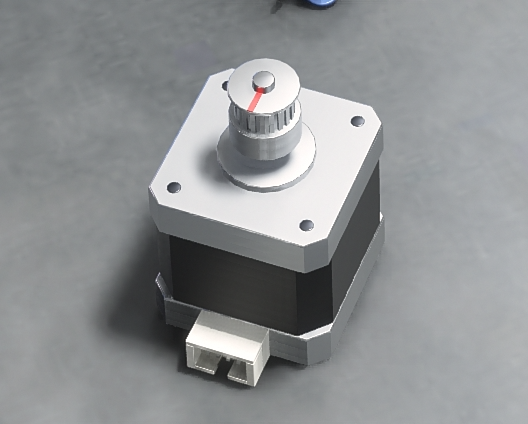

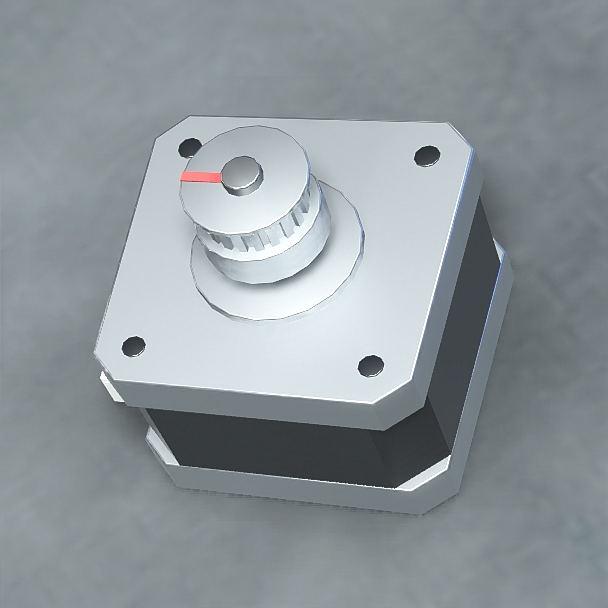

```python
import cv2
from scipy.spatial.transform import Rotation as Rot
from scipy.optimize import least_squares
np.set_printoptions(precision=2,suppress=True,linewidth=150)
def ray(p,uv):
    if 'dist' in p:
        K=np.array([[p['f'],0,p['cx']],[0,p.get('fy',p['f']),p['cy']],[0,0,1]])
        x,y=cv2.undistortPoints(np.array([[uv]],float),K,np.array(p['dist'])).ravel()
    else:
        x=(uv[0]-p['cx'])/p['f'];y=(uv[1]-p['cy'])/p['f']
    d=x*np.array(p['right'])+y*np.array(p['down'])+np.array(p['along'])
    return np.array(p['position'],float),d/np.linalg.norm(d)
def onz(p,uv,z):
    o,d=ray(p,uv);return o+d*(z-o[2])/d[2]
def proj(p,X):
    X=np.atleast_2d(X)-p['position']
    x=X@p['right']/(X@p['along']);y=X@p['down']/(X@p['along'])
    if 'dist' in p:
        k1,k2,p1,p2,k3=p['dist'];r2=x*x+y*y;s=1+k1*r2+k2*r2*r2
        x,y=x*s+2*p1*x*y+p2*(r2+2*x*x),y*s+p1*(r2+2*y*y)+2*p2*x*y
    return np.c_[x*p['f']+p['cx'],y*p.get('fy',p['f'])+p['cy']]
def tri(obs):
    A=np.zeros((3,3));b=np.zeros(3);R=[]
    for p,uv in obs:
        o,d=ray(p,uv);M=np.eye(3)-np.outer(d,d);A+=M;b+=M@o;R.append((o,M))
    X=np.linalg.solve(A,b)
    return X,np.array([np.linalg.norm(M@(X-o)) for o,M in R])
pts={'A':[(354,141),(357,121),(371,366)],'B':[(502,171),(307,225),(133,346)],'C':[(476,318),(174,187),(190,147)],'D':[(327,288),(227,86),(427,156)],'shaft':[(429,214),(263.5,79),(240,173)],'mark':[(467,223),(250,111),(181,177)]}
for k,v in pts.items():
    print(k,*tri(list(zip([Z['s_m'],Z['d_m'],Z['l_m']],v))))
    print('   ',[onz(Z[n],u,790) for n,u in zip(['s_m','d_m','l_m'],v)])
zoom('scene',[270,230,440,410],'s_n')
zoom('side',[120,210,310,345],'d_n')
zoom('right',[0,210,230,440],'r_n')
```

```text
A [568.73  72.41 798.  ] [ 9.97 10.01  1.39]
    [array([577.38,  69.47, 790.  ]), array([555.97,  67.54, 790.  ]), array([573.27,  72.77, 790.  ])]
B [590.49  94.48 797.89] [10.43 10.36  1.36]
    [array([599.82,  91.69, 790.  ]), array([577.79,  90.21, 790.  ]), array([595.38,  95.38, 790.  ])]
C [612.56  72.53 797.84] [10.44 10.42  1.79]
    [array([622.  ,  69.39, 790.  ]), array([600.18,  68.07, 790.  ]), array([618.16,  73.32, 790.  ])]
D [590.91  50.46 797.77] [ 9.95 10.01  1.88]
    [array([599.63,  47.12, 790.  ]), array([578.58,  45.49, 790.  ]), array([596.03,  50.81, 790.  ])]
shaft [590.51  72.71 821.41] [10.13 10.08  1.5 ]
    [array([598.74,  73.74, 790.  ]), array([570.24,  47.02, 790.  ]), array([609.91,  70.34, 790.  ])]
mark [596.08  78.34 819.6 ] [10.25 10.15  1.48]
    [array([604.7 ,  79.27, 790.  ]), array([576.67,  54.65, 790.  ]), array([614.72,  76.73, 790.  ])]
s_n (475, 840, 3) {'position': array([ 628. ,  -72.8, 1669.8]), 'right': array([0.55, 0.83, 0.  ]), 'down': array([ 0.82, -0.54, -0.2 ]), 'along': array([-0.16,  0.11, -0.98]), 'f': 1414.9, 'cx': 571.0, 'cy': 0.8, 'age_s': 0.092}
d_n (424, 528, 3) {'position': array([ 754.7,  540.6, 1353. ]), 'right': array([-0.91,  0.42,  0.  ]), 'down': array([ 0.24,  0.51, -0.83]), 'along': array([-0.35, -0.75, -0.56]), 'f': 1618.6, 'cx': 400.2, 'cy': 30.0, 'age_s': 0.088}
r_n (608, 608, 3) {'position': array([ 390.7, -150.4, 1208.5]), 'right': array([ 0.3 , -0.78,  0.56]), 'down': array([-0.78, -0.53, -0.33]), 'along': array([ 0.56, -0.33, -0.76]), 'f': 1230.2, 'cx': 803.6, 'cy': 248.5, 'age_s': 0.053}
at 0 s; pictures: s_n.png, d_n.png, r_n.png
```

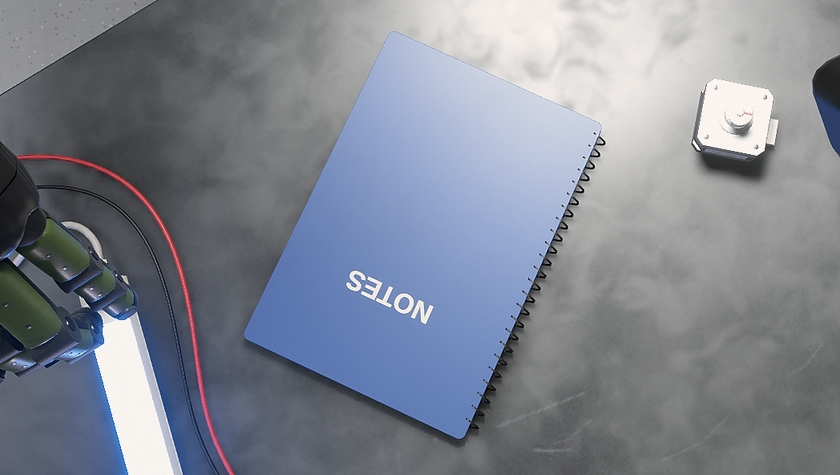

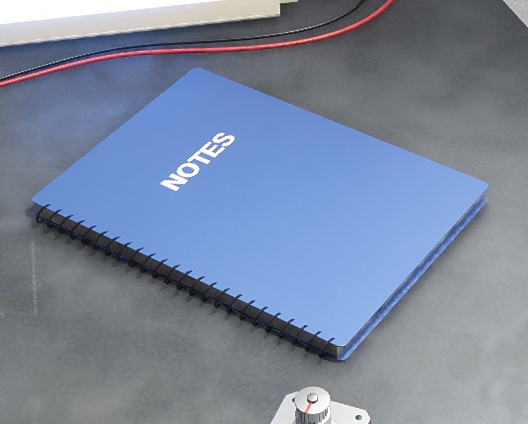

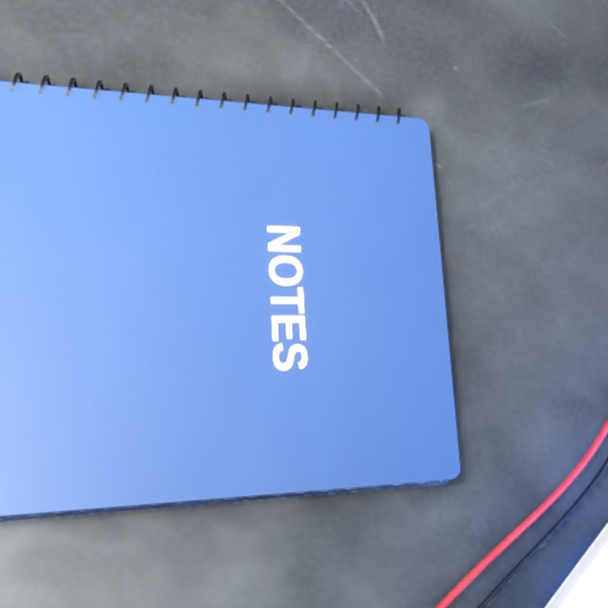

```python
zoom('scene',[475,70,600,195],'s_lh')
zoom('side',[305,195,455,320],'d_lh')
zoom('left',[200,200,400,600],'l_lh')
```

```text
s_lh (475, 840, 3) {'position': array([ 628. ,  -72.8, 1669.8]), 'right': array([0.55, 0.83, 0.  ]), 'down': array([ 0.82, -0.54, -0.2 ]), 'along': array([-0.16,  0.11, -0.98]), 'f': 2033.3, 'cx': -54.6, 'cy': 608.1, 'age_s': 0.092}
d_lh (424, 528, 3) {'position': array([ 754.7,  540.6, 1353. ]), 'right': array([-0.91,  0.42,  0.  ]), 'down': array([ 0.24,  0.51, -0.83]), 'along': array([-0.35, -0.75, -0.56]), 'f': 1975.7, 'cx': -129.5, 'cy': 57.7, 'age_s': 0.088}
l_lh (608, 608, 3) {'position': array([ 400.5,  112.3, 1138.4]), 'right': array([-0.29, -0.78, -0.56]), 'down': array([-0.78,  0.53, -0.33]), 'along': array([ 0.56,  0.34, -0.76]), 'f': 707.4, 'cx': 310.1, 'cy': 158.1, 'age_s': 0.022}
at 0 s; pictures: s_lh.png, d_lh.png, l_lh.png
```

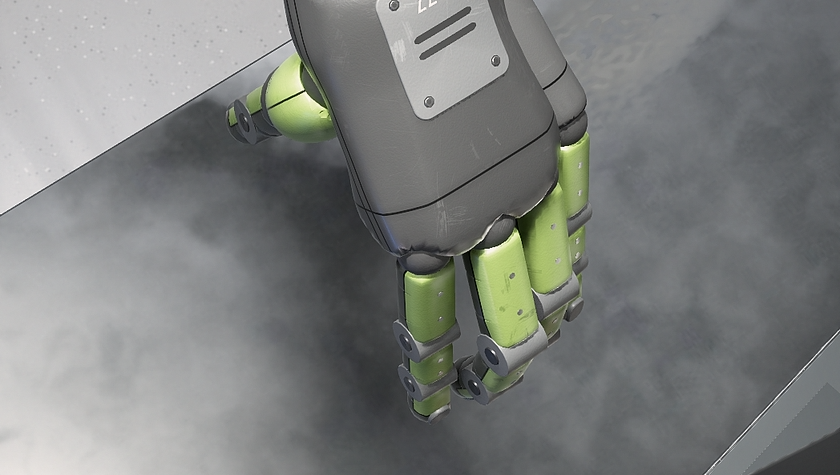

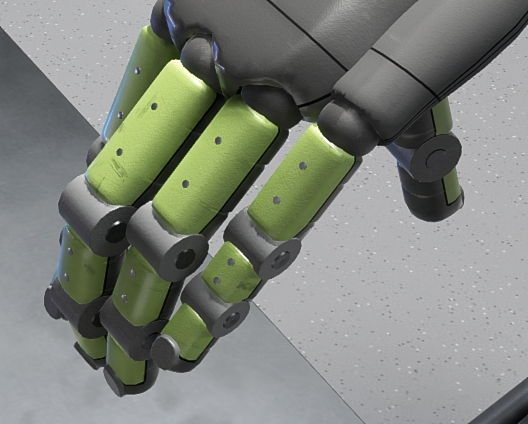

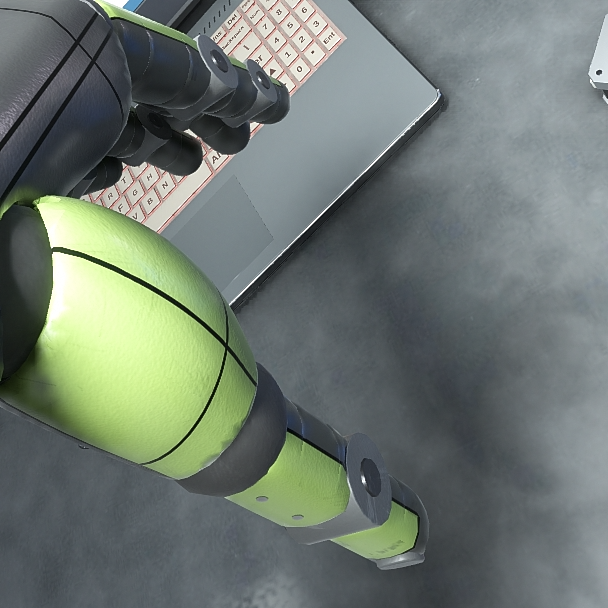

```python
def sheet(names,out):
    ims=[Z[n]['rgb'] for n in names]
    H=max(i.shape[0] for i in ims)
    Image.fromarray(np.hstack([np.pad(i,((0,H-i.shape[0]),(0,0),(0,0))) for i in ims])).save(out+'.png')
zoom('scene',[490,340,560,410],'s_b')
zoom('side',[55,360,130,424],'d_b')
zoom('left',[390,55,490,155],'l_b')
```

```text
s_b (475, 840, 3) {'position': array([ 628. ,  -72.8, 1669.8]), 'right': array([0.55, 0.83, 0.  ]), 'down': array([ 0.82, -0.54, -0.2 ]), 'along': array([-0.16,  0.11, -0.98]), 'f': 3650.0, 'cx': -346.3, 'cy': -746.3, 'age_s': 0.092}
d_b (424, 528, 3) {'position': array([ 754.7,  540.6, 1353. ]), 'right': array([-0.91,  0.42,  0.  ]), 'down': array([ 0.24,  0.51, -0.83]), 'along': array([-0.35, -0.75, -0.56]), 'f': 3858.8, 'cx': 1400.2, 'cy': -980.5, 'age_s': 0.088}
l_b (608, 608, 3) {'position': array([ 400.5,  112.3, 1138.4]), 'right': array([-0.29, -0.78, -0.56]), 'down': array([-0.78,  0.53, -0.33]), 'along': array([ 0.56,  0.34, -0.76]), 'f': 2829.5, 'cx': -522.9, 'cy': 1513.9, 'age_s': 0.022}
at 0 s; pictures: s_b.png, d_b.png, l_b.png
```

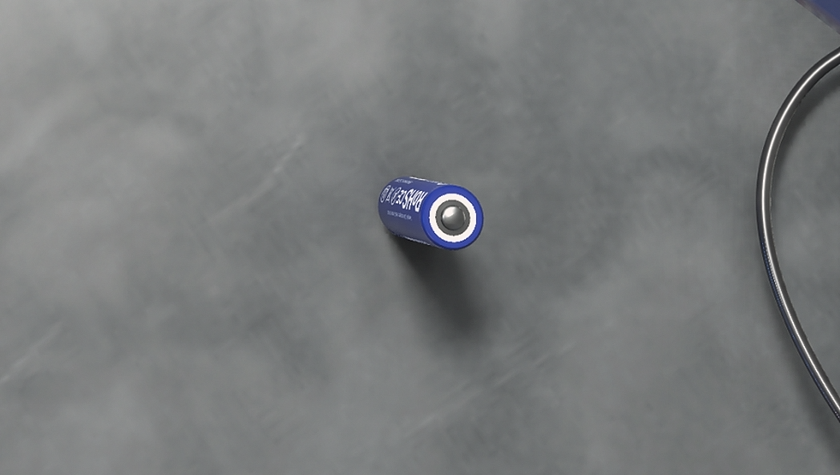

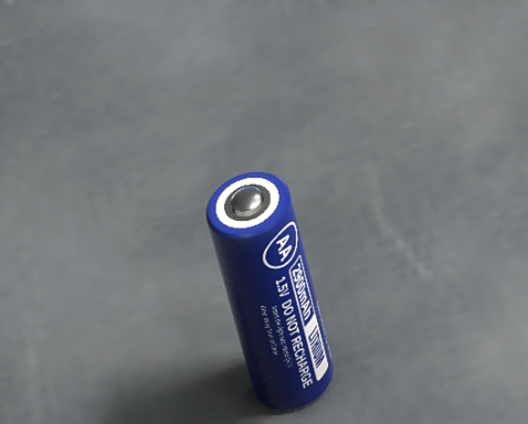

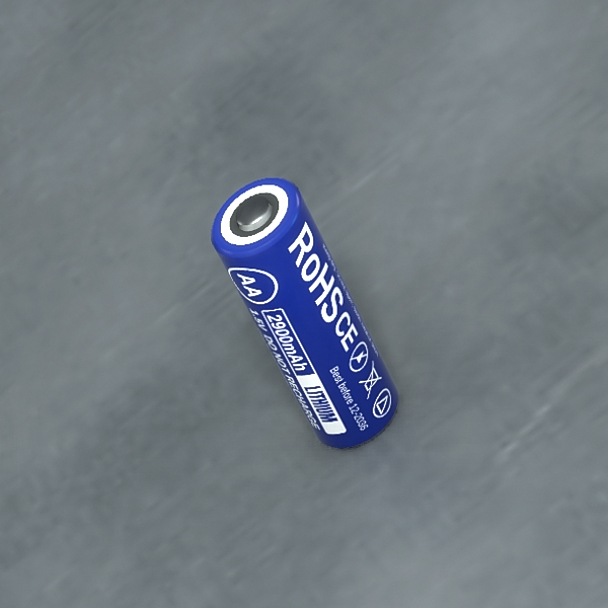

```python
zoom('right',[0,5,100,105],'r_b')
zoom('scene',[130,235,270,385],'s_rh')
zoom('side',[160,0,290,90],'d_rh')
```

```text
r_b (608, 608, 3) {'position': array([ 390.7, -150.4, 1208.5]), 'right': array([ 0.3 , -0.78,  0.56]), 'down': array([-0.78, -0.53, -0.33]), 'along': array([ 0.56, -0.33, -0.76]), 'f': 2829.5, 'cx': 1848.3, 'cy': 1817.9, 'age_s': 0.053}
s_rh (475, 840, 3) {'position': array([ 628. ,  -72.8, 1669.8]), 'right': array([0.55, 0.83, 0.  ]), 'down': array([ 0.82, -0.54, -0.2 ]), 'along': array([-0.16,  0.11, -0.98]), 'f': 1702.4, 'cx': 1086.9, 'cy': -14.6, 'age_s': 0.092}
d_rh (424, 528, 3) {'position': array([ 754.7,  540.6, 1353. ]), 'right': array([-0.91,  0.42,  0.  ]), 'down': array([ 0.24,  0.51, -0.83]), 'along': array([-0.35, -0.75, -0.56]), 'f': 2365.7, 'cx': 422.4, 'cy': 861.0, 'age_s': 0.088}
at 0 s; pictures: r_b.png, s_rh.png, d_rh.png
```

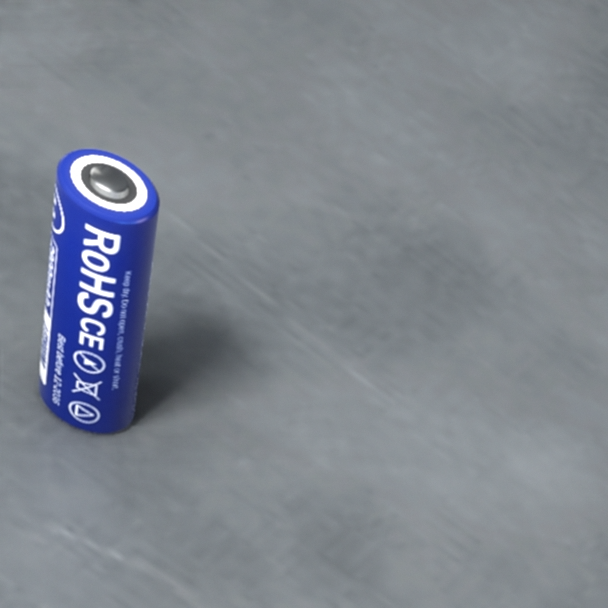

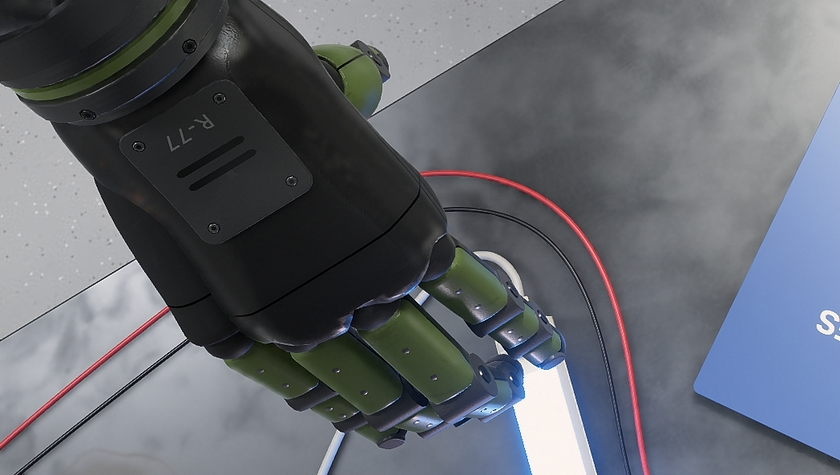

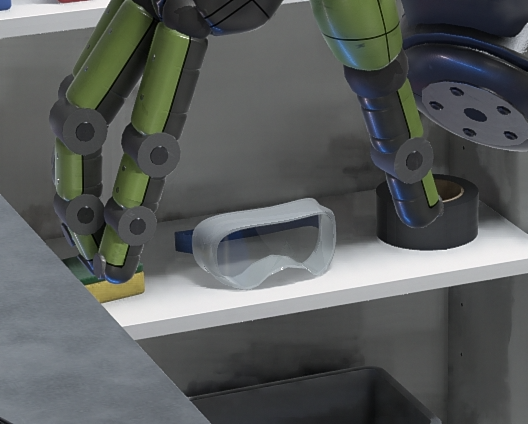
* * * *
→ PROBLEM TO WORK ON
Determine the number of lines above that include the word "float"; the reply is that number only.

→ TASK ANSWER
2